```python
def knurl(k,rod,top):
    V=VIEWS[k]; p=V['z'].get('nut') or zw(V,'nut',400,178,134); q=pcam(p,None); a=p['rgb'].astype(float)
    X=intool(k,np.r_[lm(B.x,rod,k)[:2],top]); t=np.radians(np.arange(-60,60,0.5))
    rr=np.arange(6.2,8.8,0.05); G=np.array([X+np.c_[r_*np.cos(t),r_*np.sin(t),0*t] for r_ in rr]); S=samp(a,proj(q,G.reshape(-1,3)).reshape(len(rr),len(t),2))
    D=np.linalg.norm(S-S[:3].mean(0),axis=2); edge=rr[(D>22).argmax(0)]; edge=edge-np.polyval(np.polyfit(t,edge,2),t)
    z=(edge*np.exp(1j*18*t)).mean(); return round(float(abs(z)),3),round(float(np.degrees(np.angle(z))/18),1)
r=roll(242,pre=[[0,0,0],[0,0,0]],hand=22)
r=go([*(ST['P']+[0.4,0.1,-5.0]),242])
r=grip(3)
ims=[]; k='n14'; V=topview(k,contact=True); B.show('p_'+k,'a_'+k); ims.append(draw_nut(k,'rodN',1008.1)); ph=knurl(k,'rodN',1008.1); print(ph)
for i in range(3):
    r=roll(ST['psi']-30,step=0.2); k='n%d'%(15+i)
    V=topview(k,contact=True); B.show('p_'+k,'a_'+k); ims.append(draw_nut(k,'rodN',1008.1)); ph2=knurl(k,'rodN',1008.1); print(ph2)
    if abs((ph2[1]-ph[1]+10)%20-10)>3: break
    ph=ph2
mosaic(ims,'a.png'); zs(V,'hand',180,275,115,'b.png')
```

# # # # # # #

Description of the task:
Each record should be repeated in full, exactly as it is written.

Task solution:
```python
def knurl(k,rod,top):
    V=VIEWS[k]; p=V['z'].get('nut') or zw(V,'nut',400,178,134); q=pcam(p,None); a=p['rgb'].astype(float)
    X=intool(k,np.r_[lm(B.x,rod,k)[:2],top]); t=np.radians(np.arange(-60,60,0.5))
    rr=np.arange(6.2,8.8,0.05); G=np.array([X+np.c_[r_*np.cos(t),r_*np.sin(t),0*t] for r_ in rr]); S=samp(a,proj(q,G.reshape(-1,3)).reshape(len(rr),len(t),2))
    D=np.linalg.norm(S-S[:3].mean(0),axis=2); edge=rr[(D>22).argmax(0)]; edge=edge-np.polyval(np.polyfit(t,edge,2),t)
    z=(edge*np.exp(1j*18*t)).mean(); return round(float(abs(z)),3),round(float(np.degrees(np.angle(z))/18),1)
r=roll(242,pre=[[0,0,0],[0,0,0]],hand=22)
r=go([*(ST['P']+[0.4,0.1,-5.0]),242])
r=grip(3)
ims=[]; k='n14'; V=topview(k,contact=True); B.show('p_'+k,'a_'+k); ims.append(draw_nut(k,'rodN',1008.1)); ph=knurl(k,'rodN',1008.1); print(ph)
for i in range(3):
    r=roll(ST['psi']-30,step=0.2); k='n%d'%(15+i)
    V=topview(k,contact=True); B.show('p_'+k,'a_'+k); ims.append(draw_nut(k,'rodN',1008.1)); ph2=knurl(k,'rodN',1008.1); print(ph2)
    if abs((ph2[1]-ph[1]+10)%20-10)>3: break
    ph=ph2
mosaic(ims,'a.png'); zs(V,'hand',180,275,115,'b.png')
```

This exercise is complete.